Untuk memastikan kebenaran informasi tersebut, Almarwan dan dua rekan’nya wartawan langsung ke lokasi, saat menerima informasi dari masyarakat selasa sore 23/juni/2026.
Menurutnya lokasi arena judi sabung ayam tersebut sangat transparan.
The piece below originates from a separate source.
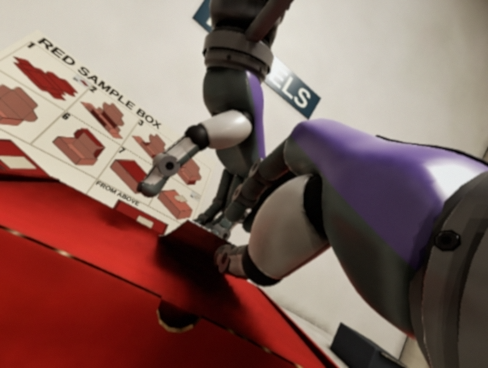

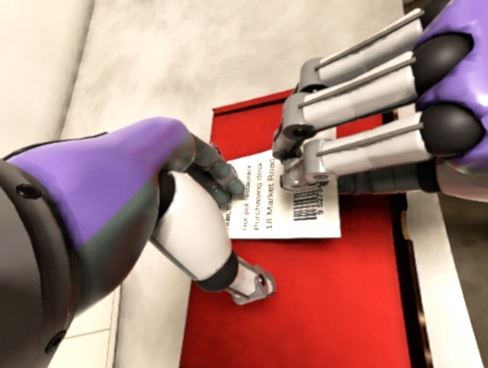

Dari jalan poros Salulemo–Malangke Barat, arena itu bisa terlihat jelas ramai dipadati pengunjung.
Ia menyebut arena sabung ayam itu berjarak kurang lebih sekitar 30 meter dari jalan poros.
“Setelah kami masuk ke dalam area judi sabung ayam itu, sebagian pengunjung sempat terlihat panik, mungkin mereka mengira kami bertiga ini APH, dari Kepolisian,”ungkap Almarwan.
Lanjut Almarwan,” Tidak lama kemudian sosok Kepala Desa tiba-tiba datang menyalami kami dari arah timur, Kemudian dia katankan ini cuma hiburan. setelah itu, dia ke arena sabung ayam.
Di ketahui Kepala Desa yang di maksud, adalah Kepala Desa Tandung, Kecamatan Malangke, Kabupaten Luwu Utara
“Selang beberapa menit kemudian, oknum Pak Desa itu kembali lagi menghampiri kami, dan kedua tangan’nya sudah terlihat memegang uang, dan uang yang di tangan kirinya itu’ dia berikan ke saya di tengah keramaian, tapi saya tolak,” terang Almarwan.
“Dan sempat seolah-olah saya di paksa untuk mengambil uang itu, tetapi tetap saya tolak keras,”ungkapnya.
Kejadian itu sempat menarik perhatian beberapa pengunjung yang ada di sekitar arena judi sabung ayam,”ungkapnya.
Ia menjelaskan beberapa alasan kenapa menolak uang pemberian tersebut dari Kepala Desa Tandung.
Pertama, ia mengaku tidak tahu uang itu, uang apa, dan juga mengaku tidak pernah meminta uang kepada Kepala Desa maupun kepada pihak yang berada di lokasi arena judi sabung ayam.
Kedua, menurutnya, pemberian uang di tengah keramaian di lokasi yang menjadi arena perjudian merupakan tindakan yang tidak etis dan dinilai tidak menghormati profesi LSM dan wartawan.
“Saat itu saya menggunakan atribut persatuan kami berupa rompi Forum Komunikasi LSM-Pers Kabupaten Luwu Utara. Saya menilai tindakan tersebut tidak menghargai profesi kami,” katanya.
Almarwan Ketua Forum Komunikasi (FK) LSM-Pers Kabupaten Luwu Utara’ juga berharap agar kepala desa yang di maksud dapat menyampaikan permintaan maafnya atas kejadian itu.
“Jika tidak ada permintaan maaf, kami akan menempuh jalur lain, termasuk mempertimbangkan langkah hukum apabila terdapat unsur pelecehan terhadap profesi LSM dan wartawan,” tegasnya.
Hingga berita ini diturunkan, pihak Kepala Desa Tandung belum memberikan keterangan resmi terkait dugaan tudingan yang disampaikan Almarwan. Media ini masih berupaya memperoleh konfirmasi dari pihak-pihak terkait untuk memenuhi asas keberimbangan pemberitaan.